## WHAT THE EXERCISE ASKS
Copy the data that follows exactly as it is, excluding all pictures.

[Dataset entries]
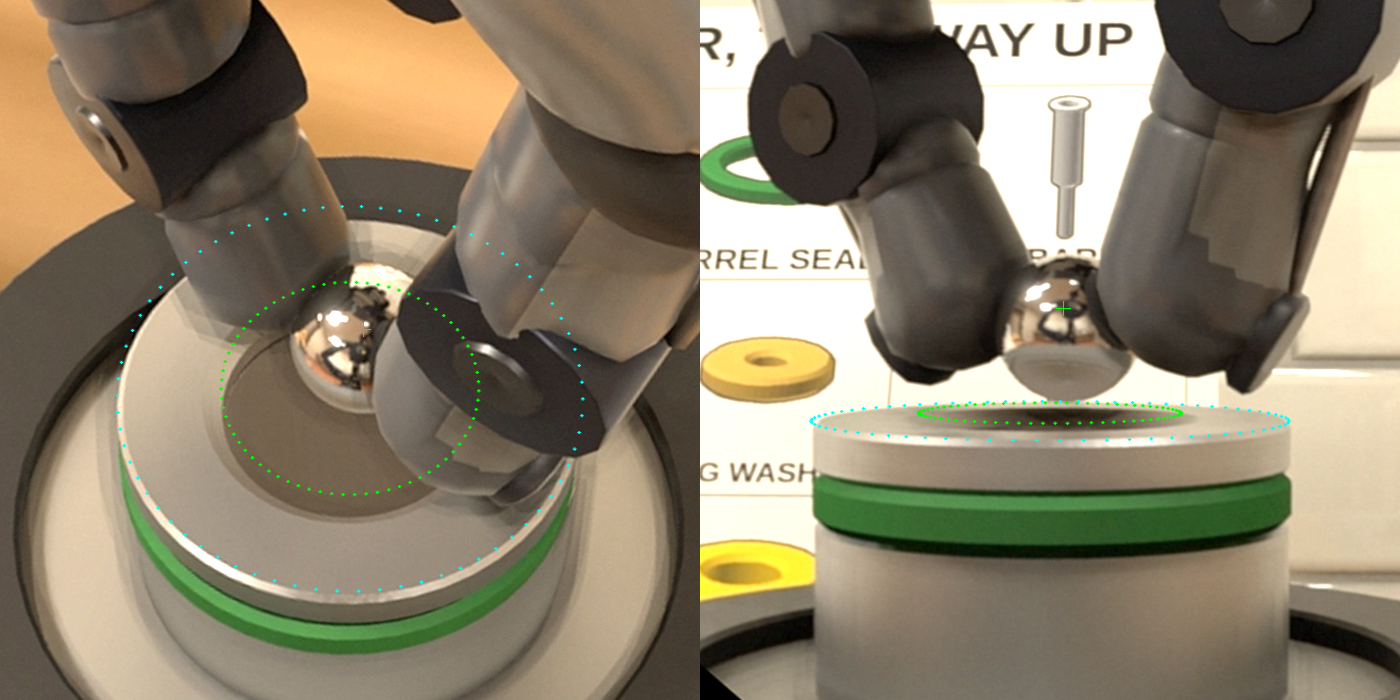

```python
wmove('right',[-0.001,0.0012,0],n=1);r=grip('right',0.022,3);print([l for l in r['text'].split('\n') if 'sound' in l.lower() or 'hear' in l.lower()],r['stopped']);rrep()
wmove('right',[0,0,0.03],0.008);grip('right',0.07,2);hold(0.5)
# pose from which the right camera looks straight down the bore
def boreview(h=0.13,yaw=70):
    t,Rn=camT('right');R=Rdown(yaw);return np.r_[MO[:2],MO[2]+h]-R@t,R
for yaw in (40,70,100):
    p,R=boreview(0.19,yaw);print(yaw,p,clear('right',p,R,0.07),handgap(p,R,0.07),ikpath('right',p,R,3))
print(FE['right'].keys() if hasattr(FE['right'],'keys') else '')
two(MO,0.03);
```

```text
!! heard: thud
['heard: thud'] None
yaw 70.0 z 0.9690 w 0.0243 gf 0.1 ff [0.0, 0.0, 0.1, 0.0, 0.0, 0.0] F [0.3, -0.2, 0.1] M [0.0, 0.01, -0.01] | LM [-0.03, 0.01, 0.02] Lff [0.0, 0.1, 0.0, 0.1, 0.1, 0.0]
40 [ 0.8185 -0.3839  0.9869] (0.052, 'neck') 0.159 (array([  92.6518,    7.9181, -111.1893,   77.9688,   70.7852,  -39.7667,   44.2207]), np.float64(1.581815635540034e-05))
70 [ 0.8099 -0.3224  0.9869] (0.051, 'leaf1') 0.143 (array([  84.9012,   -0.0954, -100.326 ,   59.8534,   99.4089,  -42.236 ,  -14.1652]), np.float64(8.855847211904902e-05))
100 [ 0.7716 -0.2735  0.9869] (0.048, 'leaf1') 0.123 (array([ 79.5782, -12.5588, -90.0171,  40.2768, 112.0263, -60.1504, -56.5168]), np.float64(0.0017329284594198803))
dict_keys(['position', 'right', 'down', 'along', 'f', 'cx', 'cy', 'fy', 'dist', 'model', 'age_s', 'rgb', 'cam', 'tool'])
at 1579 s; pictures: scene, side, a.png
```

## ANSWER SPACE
```python
wmove('right',[-0.001,0.0012,0],n=1);r=grip('right',0.022,3);print([l for l in r['text'].split('\n') if 'sound' in l.lower() or 'hear' in l.lower()],r['stopped']);rrep()
wmove('right',[0,0,0.03],0.008);grip('right',0.07,2);hold(0.5)
# pose from which the right camera looks straight down the bore
def boreview(h=0.13,yaw=70):
    t,Rn=camT('right');R=Rdown(yaw);return np.r_[MO[:2],MO[2]+h]-R@t,R
for yaw in (40,70,100):
    p,R=boreview(0.19,yaw);print(yaw,p,clear('right',p,R,0.07),handgap(p,R,0.07),ikpath('right',p,R,3))
print(FE['right'].keys() if hasattr(FE['right'],'keys') else '')
two(MO,0.03);
```

```text
!! heard: thud
['heard: thud'] None
yaw 70.0 z 0.9690 w 0.0243 gf 0.1 ff [0.0, 0.0, 0.1, 0.0, 0.0, 0.0] F [0.3, -0.2, 0.1] M [0.0, 0.01, -0.01] | LM [-0.03, 0.01, 0.02] Lff [0.0, 0.1, 0.0, 0.1, 0.1, 0.0]
40 [ 0.8185 -0.3839  0.9869] (0.052, 'neck') 0.159 (array([  92.6518,    7.9181, -111.1893,   77.9688,   70.7852,  -39.7667,   44.2207]), np.float64(1.581815635540034e-05))
70 [ 0.8099 -0.3224  0.9869] (0.051, 'leaf1') 0.143 (array([  84.9012,   -0.0954, -100.326 ,   59.8534,   99.4089,  -42.236 ,  -14.1652]), np.float64(8.855847211904902e-05))
100 [ 0.7716 -0.2735  0.9869] (0.048, 'leaf1') 0.123 (array([ 79.5782, -12.5588, -90.0171,  40.2768, 112.0263, -60.1504, -56.5168]), np.float64(0.0017329284594198803))
dict_keys(['position', 'right', 'down', 'along', 'f', 'cx', 'cy', 'fy', 'dist', 'model', 'age_s', 'rgb', 'cam', 'tool'])
at 1579 s; pictures: scene, side, a.png
```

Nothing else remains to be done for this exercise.